3.5 stars. Rated R, and rather harshly, for occasional profanity and fleeting drug content
By Derrick Bang
Revenge is a dish best served
with needle and thread.
Metaphors aren’t the only things
mixed in director/co-scripter Jocelyn Moorhouse’s deliciously savage adaptation
of Rosalie Ham’s 2000 novel. The
Dressmaker starts as a tart-tongued Aussie burlesque populated by
small-town eccentrics: something of a cross between Tim Burton’s sensibilities,
and arch British films such as Cold
Comfort Farm and Death at a Funeral.
But just as you’ve settled into
what seems a comfortable — if rather scathing — groove, the story takes a
jaw-dropping third-act lurch and turns dark. Very dark. Pitch-black gallows humor.

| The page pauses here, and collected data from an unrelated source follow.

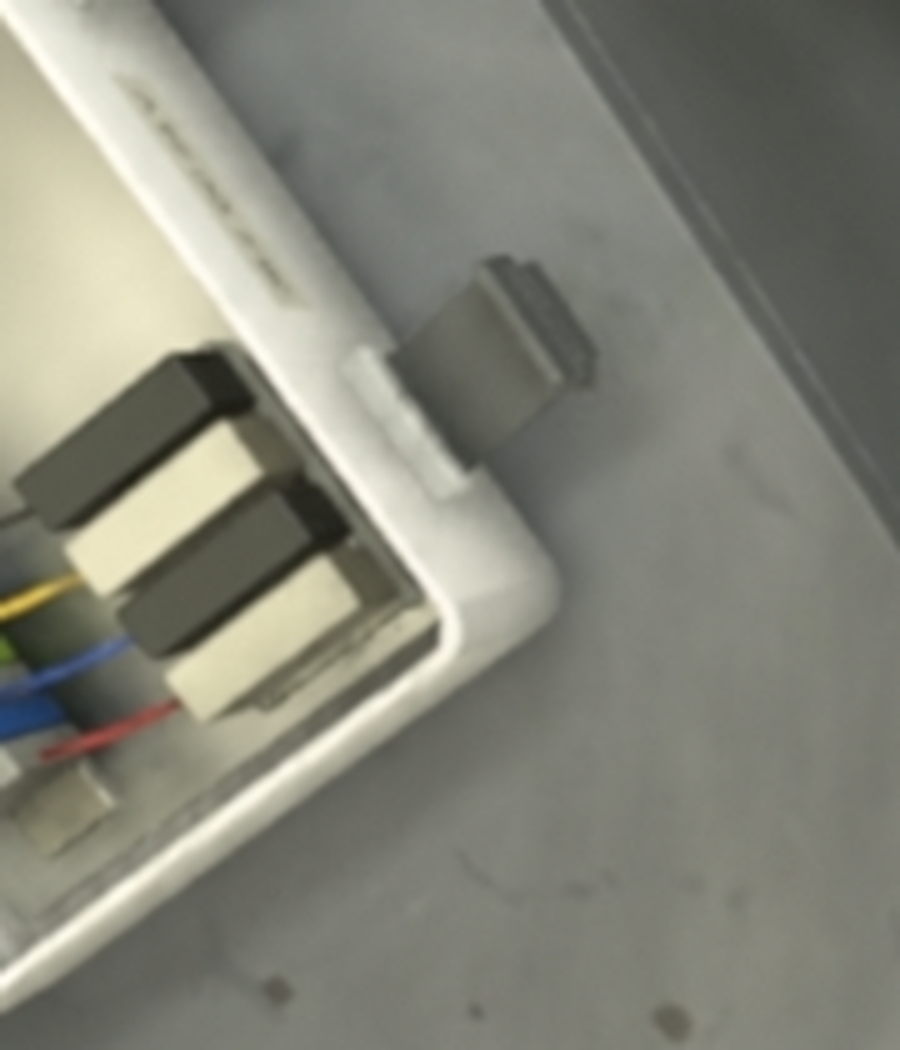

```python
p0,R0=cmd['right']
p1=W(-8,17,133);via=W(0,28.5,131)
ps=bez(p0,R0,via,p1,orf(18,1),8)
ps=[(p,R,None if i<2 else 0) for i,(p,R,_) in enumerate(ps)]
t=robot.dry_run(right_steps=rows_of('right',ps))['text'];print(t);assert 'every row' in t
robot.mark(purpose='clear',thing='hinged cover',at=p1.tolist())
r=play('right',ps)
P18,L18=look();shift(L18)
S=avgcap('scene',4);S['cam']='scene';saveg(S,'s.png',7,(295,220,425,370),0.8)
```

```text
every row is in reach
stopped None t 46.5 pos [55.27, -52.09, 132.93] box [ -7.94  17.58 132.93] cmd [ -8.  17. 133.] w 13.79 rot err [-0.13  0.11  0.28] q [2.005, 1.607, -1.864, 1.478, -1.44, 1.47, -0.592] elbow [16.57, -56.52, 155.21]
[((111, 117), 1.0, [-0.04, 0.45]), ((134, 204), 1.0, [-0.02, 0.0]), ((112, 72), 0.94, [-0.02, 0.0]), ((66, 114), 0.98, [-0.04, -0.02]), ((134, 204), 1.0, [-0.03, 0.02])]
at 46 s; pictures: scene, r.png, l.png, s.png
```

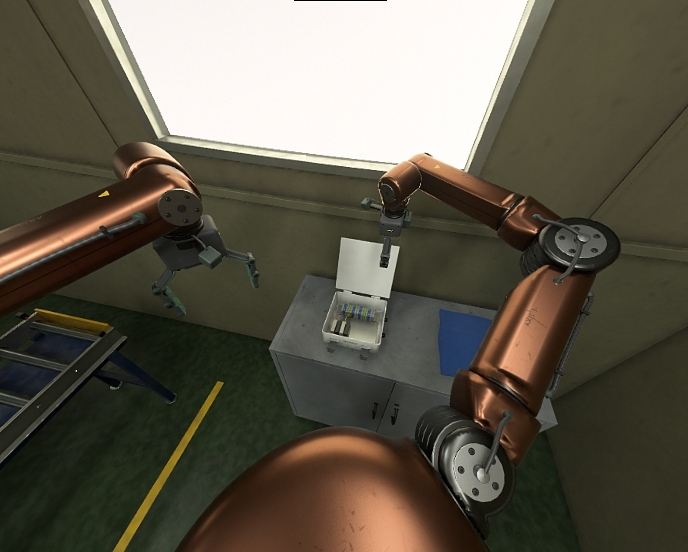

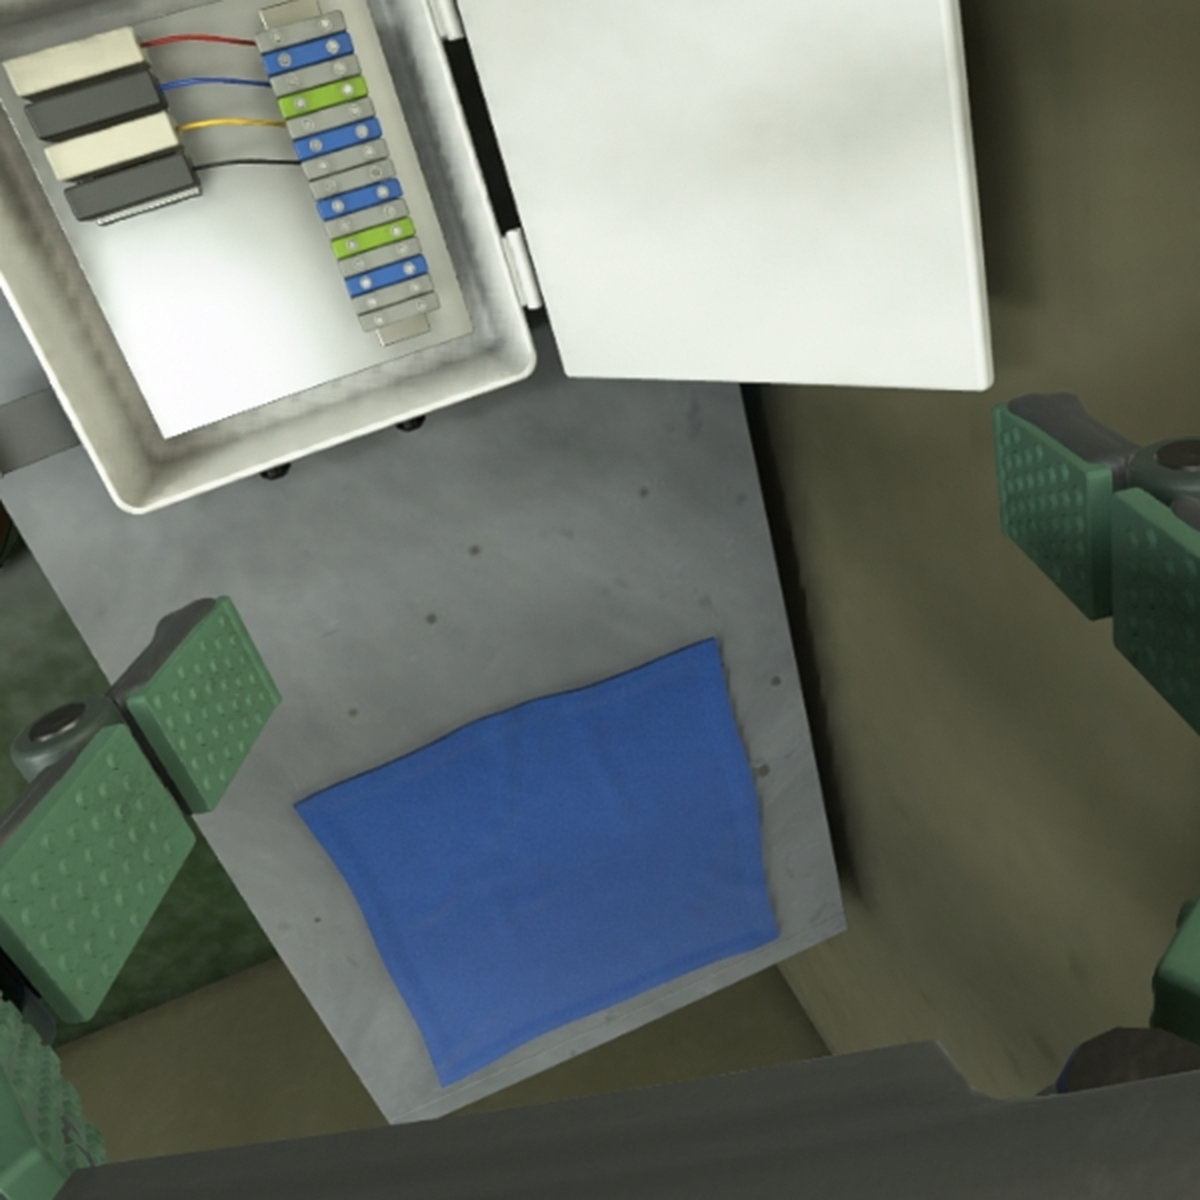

All of which continues to work,
even as we gasp for breath. Ham had a lot to say about small-minded, small-town
snobbery — “suspicion, malice and prejudice,” in her own words — and such
concerns are the thread from which this cutting tapestry is woven. Moorhouse
and co-scripter P.J. Hogan (who brought us Muriel’s
Wedding) faithfully retain both the tone and essential plot points from
Ham’s book, and the result is a tasty blend of social commentary, mystery and
oh-so-sweet revenge saga.
The time is 1951, the setting the
tiny community of Dungatar, a one-horse town deep in the wheat belt of
southeast Australia. The film opens late one night, as a mysterious woman
arrives by bus. This is Tilly Dunnage (Kate Winslet): poised, polished and
professional.
And the last person most folks in
Dungatar ever wanted to see again.
Moorhouse slyly parcels out
brief, sepia-hued flashbacks. As a child, Tilly was hated by the one-room
schoolteacher; was the butt of every other child’s prank; was despised even by
local adults. The distraught little girl lacked the sophistication to realize that
she was being “punished” for being an illegitimate child, her mother Molly
(Judy Davis) having defied social convention by remaining in town to raise her
daughter alone.
Now, 20 years later, and having
been trained in France to become a haute
couture designer, Tilly has returned to Dungatar. Ostensibly, she has come
back to care for her ailing and now wildly peculiar mother; under the surface,
though, Tilly wants answers.
She also wants payback.
The first task, though, may prove
impossible. Molly, a bitter recluse with a particularly nasty tongue, won’t
even acknowledge Tilly as her daughter; the early confrontations between these
two women are hilarious. Davis never has been more wily, Winslet never more
grimly determined. Cackling eccentrics are an actor’s dream come true, and
Davis milks the role for all it’s worth.
Were it not for my fear that this
little film won’t attract any
attention, Davis would be a shoo-in for a supporting actress Academy Award
nomination, if not the statue itself. Yes, she’s that good.